OPERATIONAL STATUS: Repairs in Progress

LOCATION: SB 114, Ishtar Command/Dry Dock

Engine cable installation is progressing
normally, but we cannot test the engines until the main computers
are activated, making the Simulator operational. Computer glitches
will continue unabated for the foreseeable future, as a large
portion of programming from the contractor was scrambled before the
final copy was entered onto the program discs. Only life support
and security programs are intact, but outlet terminals are
available for simple functions when programmed manually or
connected to the starbase mainframe.

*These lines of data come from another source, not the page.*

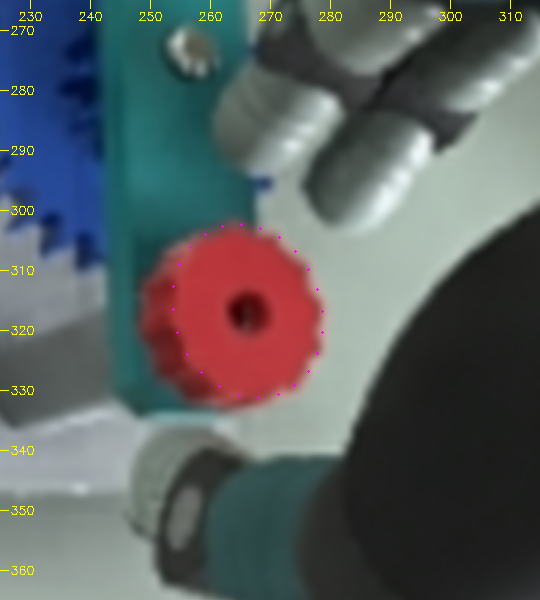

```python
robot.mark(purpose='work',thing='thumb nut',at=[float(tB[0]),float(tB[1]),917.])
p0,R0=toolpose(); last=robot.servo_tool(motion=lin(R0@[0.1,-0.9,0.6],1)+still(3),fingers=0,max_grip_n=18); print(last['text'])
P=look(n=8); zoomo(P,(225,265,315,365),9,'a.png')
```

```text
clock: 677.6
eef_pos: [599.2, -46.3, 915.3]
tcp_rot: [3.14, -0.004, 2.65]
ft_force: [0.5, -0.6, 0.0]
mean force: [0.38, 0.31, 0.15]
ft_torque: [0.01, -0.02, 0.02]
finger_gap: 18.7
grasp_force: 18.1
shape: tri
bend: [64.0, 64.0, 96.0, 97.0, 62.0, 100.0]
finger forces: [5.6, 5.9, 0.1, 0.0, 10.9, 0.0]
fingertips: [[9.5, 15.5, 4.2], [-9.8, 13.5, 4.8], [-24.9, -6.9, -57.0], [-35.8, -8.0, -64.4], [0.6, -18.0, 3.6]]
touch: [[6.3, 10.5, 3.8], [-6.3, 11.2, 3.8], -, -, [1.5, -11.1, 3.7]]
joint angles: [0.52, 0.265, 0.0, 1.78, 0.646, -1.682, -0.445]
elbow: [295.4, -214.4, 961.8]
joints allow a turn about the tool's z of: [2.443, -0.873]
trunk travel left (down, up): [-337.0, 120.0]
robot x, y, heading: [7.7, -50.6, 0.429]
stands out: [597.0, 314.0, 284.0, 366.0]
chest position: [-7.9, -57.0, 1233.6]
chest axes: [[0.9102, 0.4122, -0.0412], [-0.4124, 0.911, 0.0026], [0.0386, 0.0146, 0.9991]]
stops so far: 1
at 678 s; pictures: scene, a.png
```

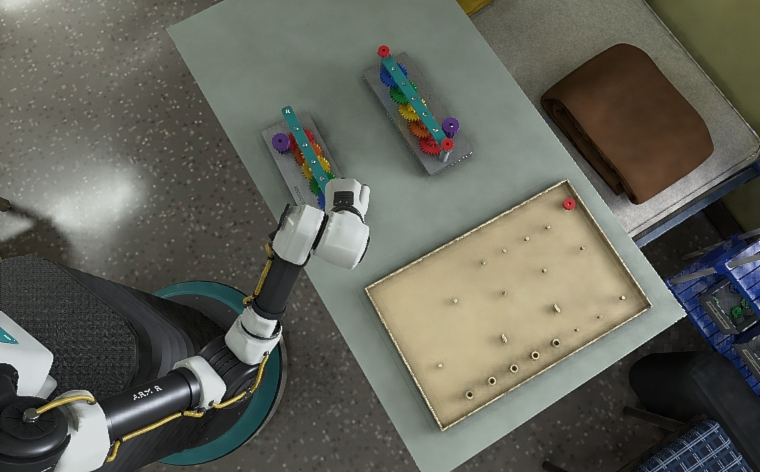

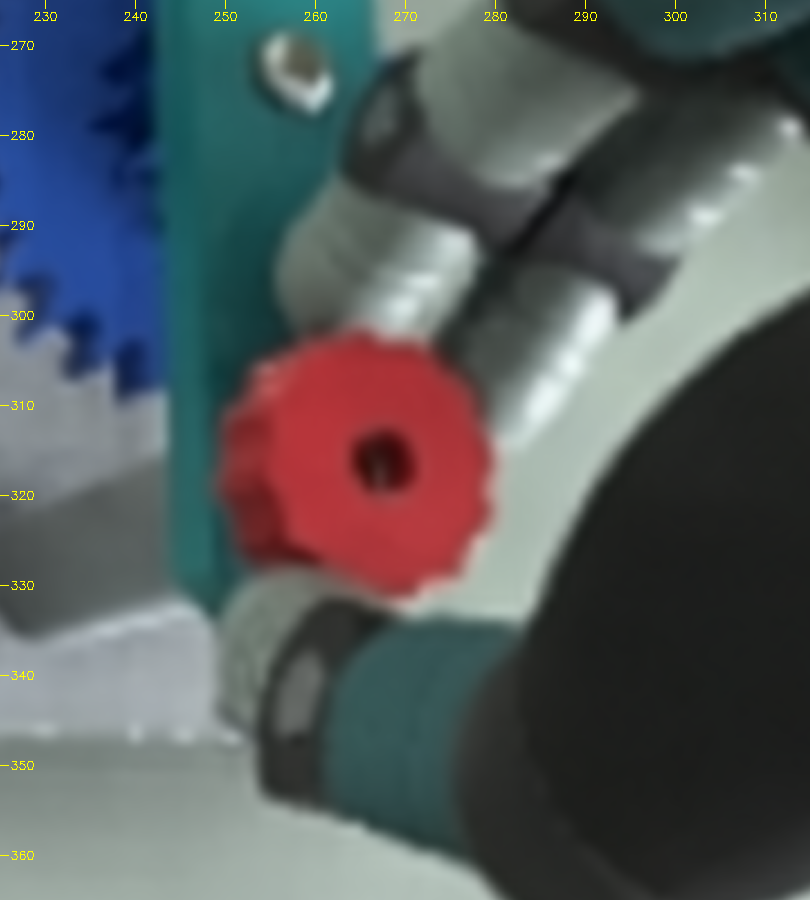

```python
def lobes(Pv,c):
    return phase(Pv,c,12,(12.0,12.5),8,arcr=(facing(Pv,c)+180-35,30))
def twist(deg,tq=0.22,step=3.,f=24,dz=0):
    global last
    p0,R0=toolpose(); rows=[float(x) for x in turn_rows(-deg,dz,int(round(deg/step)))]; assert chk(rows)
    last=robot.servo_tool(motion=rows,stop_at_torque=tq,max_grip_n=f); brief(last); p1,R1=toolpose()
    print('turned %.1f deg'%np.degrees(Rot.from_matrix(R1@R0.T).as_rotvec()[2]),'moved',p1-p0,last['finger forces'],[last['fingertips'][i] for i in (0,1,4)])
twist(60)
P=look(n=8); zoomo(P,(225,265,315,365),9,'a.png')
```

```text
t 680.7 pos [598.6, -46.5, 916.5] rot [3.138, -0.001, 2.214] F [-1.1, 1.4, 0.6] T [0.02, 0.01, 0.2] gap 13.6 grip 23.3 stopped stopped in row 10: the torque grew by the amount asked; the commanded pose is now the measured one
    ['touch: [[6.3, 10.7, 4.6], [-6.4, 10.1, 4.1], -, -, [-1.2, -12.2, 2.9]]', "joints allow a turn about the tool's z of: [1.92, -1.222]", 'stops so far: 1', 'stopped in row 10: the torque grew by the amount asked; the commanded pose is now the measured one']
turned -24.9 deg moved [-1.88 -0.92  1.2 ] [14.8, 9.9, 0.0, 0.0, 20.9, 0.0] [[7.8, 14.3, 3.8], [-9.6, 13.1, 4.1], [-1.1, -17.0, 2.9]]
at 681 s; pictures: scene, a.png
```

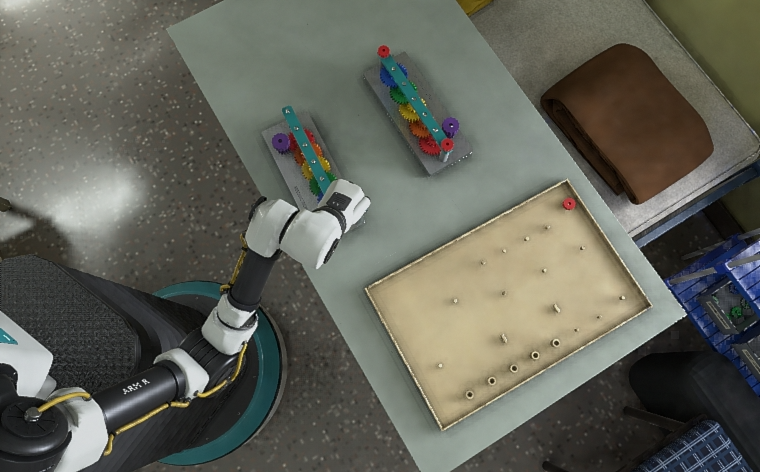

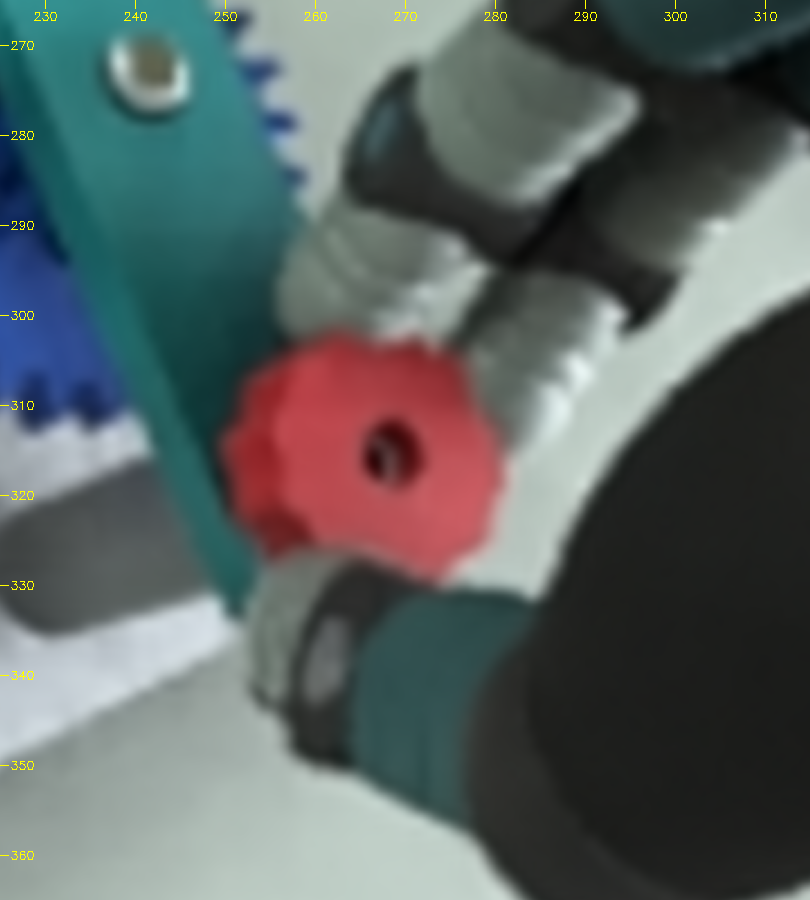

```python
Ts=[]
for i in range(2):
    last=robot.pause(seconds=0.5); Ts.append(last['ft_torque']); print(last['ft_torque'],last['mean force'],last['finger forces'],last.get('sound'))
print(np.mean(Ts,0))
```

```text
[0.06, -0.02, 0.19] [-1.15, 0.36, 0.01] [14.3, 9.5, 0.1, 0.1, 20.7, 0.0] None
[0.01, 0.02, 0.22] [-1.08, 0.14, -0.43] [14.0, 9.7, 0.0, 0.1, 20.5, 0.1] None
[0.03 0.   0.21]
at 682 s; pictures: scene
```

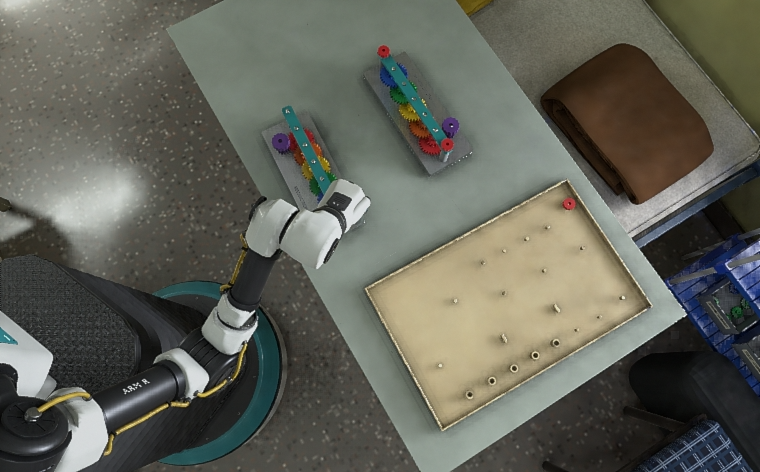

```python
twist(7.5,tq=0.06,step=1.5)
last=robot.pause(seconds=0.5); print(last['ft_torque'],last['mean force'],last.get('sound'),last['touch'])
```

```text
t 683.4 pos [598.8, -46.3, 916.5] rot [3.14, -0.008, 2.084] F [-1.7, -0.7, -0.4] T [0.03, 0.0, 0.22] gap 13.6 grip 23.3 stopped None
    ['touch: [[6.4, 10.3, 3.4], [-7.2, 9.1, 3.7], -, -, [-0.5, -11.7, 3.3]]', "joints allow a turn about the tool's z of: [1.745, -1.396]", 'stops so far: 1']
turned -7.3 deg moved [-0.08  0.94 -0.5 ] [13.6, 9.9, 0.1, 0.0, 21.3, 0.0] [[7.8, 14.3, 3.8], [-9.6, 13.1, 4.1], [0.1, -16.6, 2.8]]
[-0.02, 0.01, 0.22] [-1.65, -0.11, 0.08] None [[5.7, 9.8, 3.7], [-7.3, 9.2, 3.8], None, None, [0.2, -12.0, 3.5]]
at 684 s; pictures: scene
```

Molecular transmitter will
operate in theoretical realm only until we resolve the glitches;
initial test turned metal block into a mangled mess resembling the
artistic grotesqueries of the late Primitive Abstractionist period
of Old Earth.

Lack of experienced personnel impedes
progress on all fronts, but the trickle of trained technicians has
accelerated to a full-fledged dribble and the rest of the officers
should arrive at any time. Nevertheless, I plan for the ship to be
starworthy by the end of the current Cosmic Year, despite the
deteriorating discipline caused by overwork due to Fleet delays in
filling my personnel requisitions. Once our full complement
arrives, many problems should vanish. However, I plan to sequester
the ship and crew until repairs are completed and the ship is ready
for final pre-launch inspection. While this may cause additional
morale problems, on-base distractions appear to be causing greater
problems, albeit of a different sort.

Capt R Cook

 

Cook pressed the entry button on the
portable computer dangling in the air above him and recorded the
entry. It was the sixteenth log entry he’d made as captain of his
ship—one each day, every ten cosmic hours since he’d formally
assumed command. And, he’d remarked to himself more than once, each
one said the same thing: problems, problems, problems. There seemed
to be no end in sight, and the problems kept coming. Yawning, he
placed the machine in its stand on the wall by his bed.